Do you want to help children in North Carolina? Pay their parents more money for their work. Long-term, substantive, positive increases in income for parents make for happier, more successful children.
A recently published study of children and families in Western North Carolina just proved—rather by accident—the immense and long-term effects of an increase in household income on children living in the house.
Twenty years in the making, the Great Smoky Mountains Study of Youth originally intended to study behavioral and mental health traits observed in children living in low-income households. But then, something unexpected happened four years into the study. One-quarter of the subjects in the study were part of the Eastern Band of Cherokee Indians, who built a casino on tribal lands.

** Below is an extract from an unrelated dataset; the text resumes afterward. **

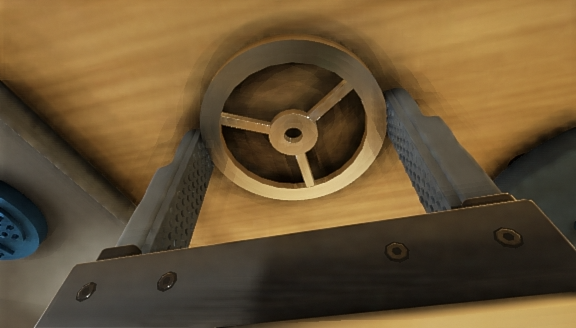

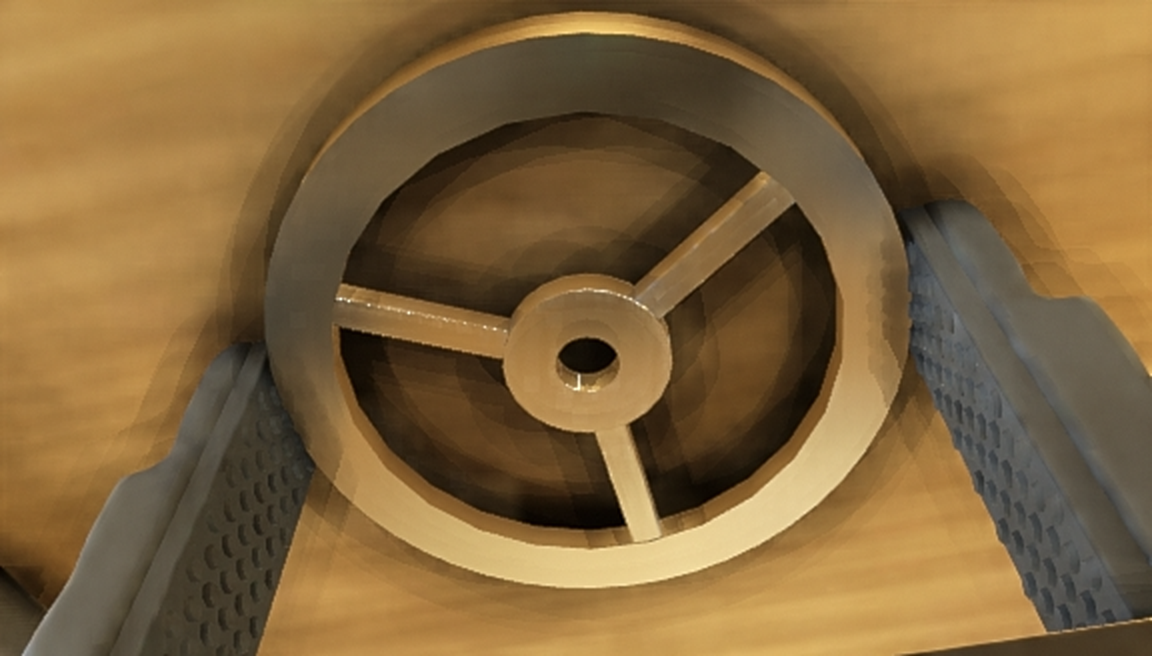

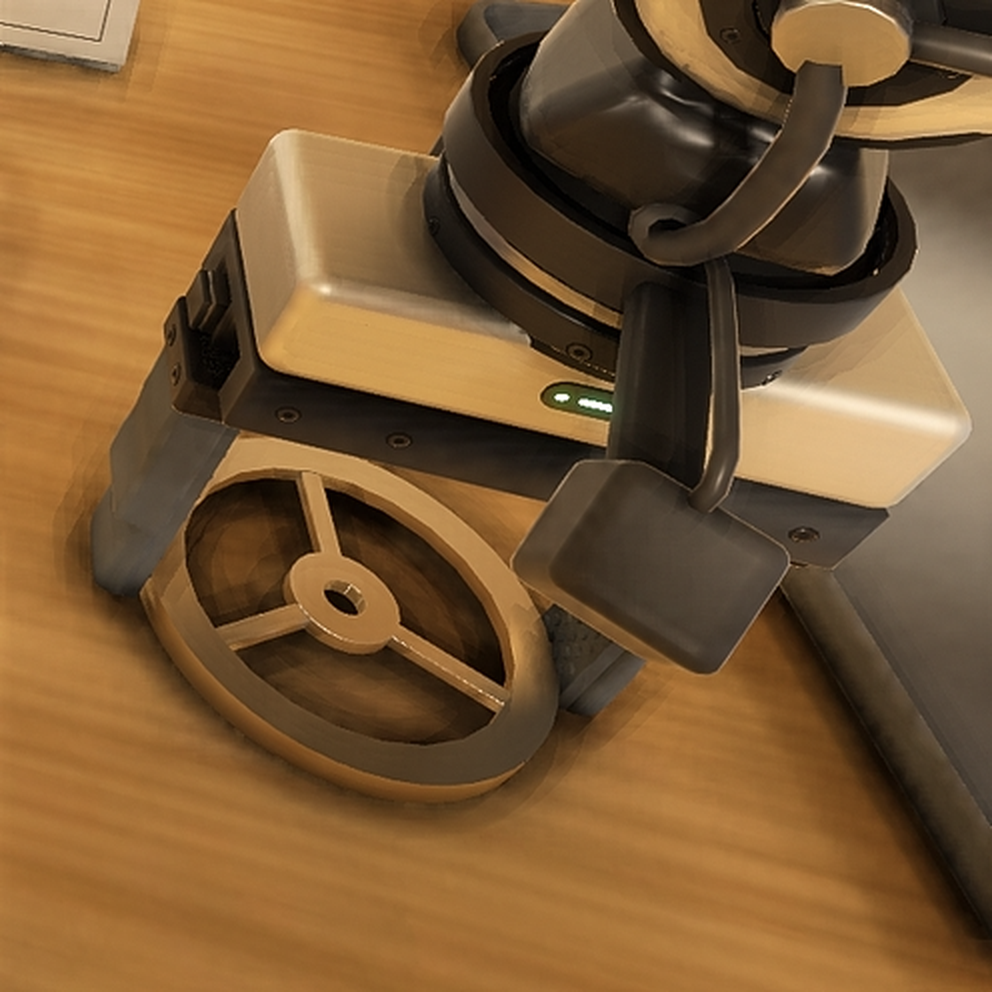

With Tribal citizens receiving shares of the profits, each adult citizen saw their income rise by $4,000 per year, roughly a 20 percent increase.
This increase in income enabled the researchers to study first-hand income’s impact on behavioral and emotional disorders, making the study the first of its kind. “It would be almost impossible to replicate this kind of longitudinal study,” Randall Akee, one of the authors, told the Washington Post. “Especially for a sample this large.”
To collect the data for the study, which began in 1993, 1,420 children (ages 9, 11, and 13) from Western North Carolina and Eastern Cherokee Tribal Land were surveyed each year until the children were 16, and then they were re-interviewed at 19 and 21. Akee and colleagues designed the survey to “assess mental health and well-being in children,” and they worked to “identify psychiatric, behavioral, and emotional disorders.”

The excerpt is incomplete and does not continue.